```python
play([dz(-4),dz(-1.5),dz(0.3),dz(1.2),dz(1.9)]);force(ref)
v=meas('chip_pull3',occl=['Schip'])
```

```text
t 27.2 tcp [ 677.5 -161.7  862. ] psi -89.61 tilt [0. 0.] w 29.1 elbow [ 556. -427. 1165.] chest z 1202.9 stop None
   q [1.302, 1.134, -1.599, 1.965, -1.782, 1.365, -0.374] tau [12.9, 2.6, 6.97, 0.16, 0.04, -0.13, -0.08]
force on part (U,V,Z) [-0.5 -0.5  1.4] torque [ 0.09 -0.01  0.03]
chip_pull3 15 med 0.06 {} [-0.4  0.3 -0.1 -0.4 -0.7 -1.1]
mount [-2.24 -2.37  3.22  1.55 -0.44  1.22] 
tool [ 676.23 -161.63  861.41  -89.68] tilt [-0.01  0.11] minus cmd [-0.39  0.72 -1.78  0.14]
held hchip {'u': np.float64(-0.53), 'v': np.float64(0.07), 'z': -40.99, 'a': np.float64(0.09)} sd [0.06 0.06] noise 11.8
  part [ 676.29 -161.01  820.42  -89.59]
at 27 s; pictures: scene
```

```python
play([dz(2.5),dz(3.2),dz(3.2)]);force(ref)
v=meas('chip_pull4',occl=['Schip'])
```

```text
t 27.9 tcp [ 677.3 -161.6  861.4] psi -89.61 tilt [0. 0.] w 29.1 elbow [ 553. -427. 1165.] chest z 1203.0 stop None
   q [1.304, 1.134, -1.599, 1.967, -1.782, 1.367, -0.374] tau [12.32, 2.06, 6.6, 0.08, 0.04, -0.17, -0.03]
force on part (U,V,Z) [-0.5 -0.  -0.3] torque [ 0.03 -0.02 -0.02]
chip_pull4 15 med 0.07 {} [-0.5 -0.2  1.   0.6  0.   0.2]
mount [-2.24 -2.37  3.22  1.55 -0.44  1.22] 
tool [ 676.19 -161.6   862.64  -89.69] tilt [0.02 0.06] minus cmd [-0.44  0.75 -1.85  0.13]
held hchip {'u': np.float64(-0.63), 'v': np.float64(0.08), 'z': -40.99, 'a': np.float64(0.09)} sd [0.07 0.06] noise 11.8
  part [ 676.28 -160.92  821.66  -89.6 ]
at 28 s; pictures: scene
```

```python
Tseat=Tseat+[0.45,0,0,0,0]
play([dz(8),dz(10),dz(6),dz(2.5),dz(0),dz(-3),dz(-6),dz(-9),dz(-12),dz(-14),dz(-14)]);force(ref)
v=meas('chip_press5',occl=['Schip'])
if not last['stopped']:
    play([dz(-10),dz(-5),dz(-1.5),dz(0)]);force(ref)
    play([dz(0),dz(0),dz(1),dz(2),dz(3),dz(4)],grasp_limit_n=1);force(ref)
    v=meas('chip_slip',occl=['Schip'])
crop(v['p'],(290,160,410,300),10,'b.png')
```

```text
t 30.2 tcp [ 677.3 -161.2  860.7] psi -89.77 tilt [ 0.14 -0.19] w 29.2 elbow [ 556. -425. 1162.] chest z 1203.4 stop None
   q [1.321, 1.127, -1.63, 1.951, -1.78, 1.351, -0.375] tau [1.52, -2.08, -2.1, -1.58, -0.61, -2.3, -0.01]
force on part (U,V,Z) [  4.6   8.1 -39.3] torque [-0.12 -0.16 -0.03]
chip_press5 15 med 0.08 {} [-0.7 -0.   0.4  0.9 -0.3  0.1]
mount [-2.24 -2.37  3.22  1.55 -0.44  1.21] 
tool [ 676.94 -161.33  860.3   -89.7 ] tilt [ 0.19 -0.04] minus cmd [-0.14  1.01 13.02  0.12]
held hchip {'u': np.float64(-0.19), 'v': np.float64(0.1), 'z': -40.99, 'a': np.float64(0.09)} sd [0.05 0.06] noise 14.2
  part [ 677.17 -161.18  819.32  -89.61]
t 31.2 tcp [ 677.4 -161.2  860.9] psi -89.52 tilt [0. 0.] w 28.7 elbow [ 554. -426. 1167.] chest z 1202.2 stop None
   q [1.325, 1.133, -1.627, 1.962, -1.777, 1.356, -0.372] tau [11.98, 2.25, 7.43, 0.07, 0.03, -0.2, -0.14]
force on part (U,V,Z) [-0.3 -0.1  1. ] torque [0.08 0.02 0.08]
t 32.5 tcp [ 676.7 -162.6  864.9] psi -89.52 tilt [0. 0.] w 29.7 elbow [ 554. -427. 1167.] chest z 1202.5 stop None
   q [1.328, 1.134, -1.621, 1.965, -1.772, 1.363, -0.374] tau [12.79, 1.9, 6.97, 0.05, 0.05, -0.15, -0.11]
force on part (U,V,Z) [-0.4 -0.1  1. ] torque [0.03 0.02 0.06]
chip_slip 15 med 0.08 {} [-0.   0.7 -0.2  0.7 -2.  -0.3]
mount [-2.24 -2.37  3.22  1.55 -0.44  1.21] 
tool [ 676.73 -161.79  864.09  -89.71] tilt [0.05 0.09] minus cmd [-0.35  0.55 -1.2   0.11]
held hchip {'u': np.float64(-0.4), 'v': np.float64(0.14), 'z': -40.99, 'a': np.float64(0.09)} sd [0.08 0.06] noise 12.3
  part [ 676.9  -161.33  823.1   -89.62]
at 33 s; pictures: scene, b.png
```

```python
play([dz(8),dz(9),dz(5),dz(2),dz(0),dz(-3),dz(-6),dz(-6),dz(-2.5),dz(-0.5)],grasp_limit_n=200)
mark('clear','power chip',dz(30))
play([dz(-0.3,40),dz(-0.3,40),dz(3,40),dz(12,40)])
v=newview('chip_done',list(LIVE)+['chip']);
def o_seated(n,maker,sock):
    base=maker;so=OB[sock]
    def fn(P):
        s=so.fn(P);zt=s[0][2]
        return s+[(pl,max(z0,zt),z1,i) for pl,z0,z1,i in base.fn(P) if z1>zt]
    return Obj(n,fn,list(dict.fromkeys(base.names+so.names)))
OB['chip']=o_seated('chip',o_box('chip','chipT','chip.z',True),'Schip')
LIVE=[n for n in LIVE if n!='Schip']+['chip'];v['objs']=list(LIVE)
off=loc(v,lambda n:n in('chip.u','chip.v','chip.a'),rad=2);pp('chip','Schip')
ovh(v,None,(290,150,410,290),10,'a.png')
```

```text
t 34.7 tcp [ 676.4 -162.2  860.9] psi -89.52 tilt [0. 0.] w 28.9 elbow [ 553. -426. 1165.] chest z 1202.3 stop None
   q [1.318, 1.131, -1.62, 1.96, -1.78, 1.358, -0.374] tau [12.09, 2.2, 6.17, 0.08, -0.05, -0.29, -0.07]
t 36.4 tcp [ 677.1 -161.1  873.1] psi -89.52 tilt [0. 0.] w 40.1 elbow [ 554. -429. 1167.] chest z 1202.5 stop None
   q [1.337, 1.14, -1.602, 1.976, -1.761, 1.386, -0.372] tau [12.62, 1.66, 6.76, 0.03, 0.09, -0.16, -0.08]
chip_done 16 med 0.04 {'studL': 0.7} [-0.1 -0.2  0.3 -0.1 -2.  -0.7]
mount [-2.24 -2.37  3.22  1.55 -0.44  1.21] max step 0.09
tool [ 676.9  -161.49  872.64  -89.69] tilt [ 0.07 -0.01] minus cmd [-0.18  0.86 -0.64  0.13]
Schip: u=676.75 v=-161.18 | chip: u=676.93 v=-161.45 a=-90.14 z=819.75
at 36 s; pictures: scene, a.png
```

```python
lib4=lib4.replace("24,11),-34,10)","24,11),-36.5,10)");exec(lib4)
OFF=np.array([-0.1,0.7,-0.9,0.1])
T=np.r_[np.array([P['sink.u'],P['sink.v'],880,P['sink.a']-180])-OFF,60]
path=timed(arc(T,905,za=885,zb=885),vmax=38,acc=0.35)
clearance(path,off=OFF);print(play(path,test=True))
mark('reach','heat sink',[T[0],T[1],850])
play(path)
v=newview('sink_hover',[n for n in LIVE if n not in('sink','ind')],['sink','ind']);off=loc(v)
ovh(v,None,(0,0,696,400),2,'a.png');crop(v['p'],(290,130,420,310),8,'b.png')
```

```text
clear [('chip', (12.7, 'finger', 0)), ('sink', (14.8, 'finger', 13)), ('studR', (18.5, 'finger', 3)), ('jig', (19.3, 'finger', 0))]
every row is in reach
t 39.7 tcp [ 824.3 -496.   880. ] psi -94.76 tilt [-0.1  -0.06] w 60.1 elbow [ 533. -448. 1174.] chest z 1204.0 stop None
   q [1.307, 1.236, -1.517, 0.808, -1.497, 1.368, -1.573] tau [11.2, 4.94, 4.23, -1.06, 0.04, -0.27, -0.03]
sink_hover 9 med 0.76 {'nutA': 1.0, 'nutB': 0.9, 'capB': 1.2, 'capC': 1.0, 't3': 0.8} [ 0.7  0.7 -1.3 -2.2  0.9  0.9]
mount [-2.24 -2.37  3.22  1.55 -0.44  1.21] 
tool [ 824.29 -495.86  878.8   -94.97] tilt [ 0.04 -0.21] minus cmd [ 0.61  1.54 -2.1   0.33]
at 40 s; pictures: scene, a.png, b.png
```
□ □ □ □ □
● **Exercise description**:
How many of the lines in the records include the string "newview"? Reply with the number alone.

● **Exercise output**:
2